A history of neglect and privatisation
Across the UK, public transport has been deregulated and privatised under policies originating in the 1980s. However, London was treated as a special case, unique in having a government body responsible for public transport: Transport for London. The city also tends to have far cheaper public transport than the rest of the country and far higher levels of per capita funding from public sources.
“It is perverse that the wealthiest and most densely populated region of the country has retained a regulated public transport system with high levels of public funding and low prices, whilst poorer more rural areas have deregulated, privatised and expensive public transport,” writes Patrick Gill-Tiney, a fixed-term college lecturer in politics at St John’s College, Oxford.
In terms of public money spent on transport in the different regions of the UK, London has for many years received the most. In 2017, for example, the figure was £944 per person, followed by Scotland at £618.
Conversely, the East Midlands received just £220, the North East £291 and Northern Ireland £302. More than 50% of the UK’s public money spent on transport is on the railways, 43.7% of which went to the capital (more than the city’s contribution to gross domestic product, which sits at about 25%, while the city accounts for just 13.4% of the UK population).
Explaining these patterns is difficult. “It is in part a feature of devolved government,” writes Gill-Tiney.
“Public spending on transport in Scotland is high because the Scottish Government has chosen to fund it at higher levels than the rest of the country,” he explains.
This accounts for some of the differences, but far from all, as local geographic and historic context also come into play. Northern Ireland, for example, never had as dense a railway network as the rest of the UK as railway construction started much later.

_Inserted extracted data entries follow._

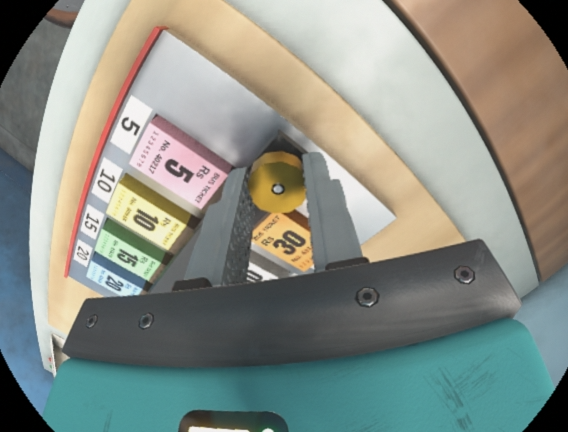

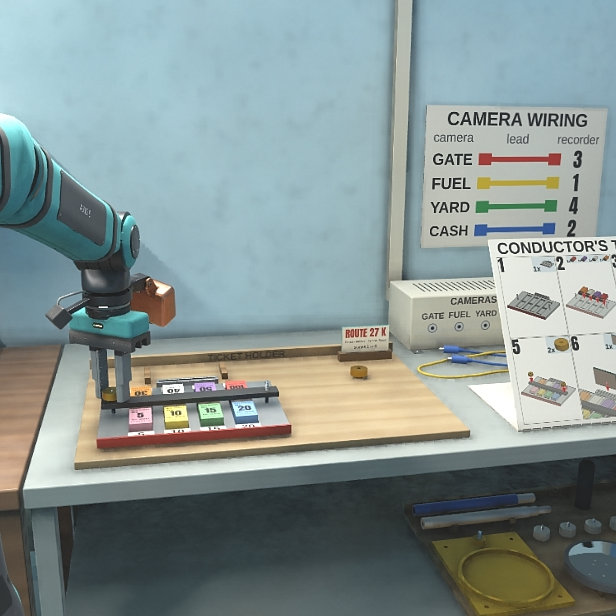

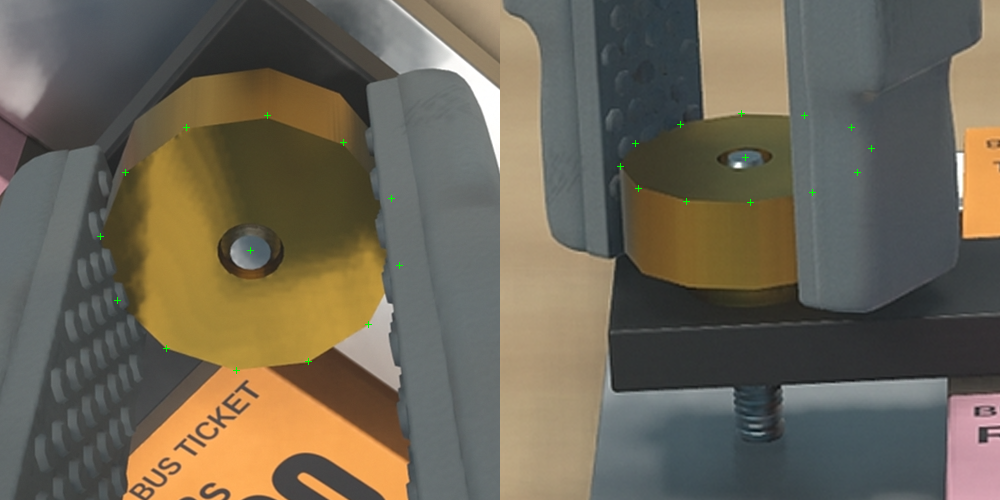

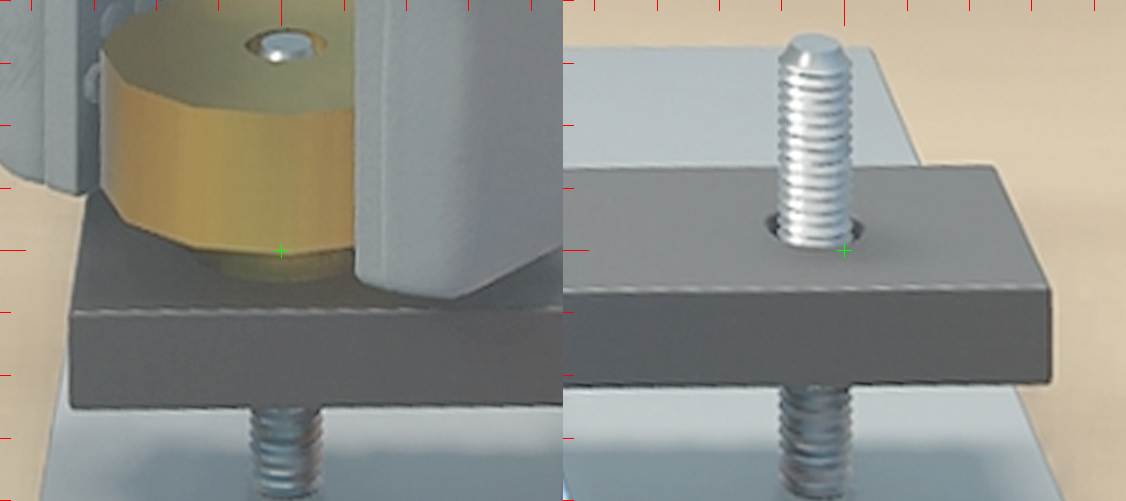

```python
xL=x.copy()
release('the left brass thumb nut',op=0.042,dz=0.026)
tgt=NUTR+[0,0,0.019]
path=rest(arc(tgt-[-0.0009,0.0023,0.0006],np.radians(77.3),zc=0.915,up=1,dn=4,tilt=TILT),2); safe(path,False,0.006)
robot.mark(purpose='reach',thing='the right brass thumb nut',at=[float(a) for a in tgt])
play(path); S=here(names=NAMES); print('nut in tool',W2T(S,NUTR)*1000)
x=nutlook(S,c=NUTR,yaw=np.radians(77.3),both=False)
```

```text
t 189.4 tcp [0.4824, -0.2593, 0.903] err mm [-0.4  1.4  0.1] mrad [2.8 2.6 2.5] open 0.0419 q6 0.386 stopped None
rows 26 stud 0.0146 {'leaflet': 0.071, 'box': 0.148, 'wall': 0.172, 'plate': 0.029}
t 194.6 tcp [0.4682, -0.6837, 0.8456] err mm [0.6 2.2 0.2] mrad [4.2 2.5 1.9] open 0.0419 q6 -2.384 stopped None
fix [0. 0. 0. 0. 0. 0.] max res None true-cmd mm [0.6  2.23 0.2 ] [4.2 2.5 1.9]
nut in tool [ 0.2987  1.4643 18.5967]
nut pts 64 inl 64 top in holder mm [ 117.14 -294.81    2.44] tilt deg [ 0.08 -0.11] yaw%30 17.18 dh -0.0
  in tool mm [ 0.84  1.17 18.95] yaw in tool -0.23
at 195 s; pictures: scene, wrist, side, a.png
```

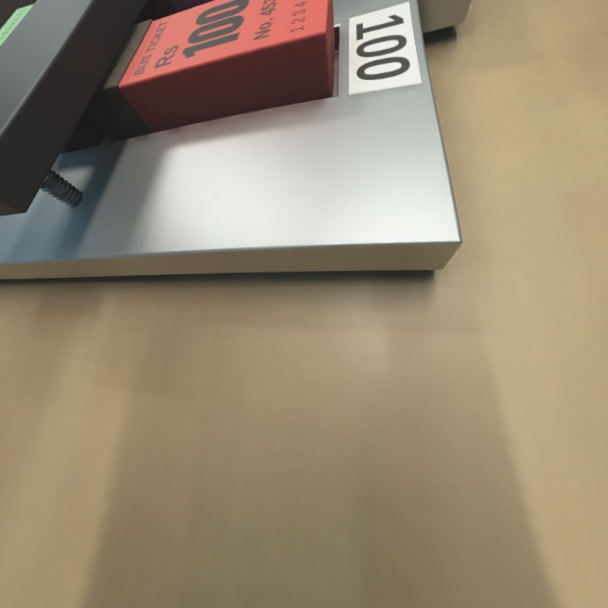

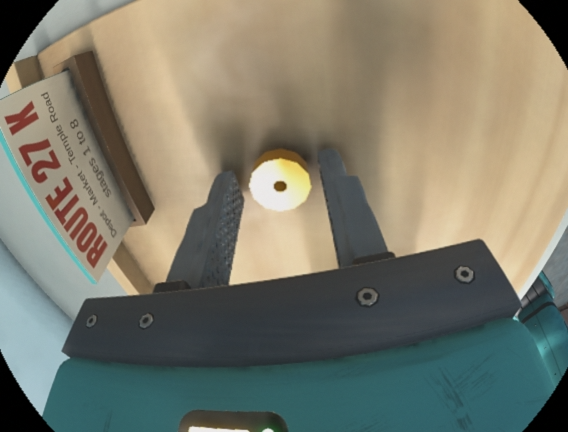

However, whichever region is scrutinised, one point is clear: transport needs public spending. “If public transport requires support in London, the wealthiest and most densely populated region, then it is entirely fanciful to think that private initiatives will make up the deficit in the rest of the country,” says Gill-Tiney.
Focus on the UK’s leading tier-two cities
The UK faces many socioeconomic challenges – as all countries do – but a core problem that successive governments have inadequately addressed, or ignored, is that London is too big, or to put it another way, the rest of the UK’s cities are too small.
Instead of continuing to pour public money into London, which widens that gap with all the others, would it not make more sense to bring parity to the other large cities in the country?
“The idea of a Northern Powerhouse is a sensible one – the conurbations of Liverpool, Manchester, Leeds and Sheffield have populations roughly equal to that of London, but are isolated by woeful roads and rail links,” says Gill-Tiney.
An ambitious series of infrastructure projects to develop new transport links would undoubtedly improve the economies of all four cities (which are major economic players, especially as a bloc) through the attraction of more private investment and the reduction of north-to-south migration, which disproportionately leads to the young and educated leaving for the bright lights of London.
“The prospect of a Northern Powerhouse Rail that develops new east-west train links is welcome, but needs to be backed fully [and] be based around significant and permanent increases in public spending on transport outside of London,” argues Gill-Tiney.
In any case, today’s state of affairs serves as an embarrassing and daily reminder of the UK’s gaping (public transport) infrastructure gap between London and the rest of the country. How can any levelling up agenda be taken seriously if these issues are not redressed?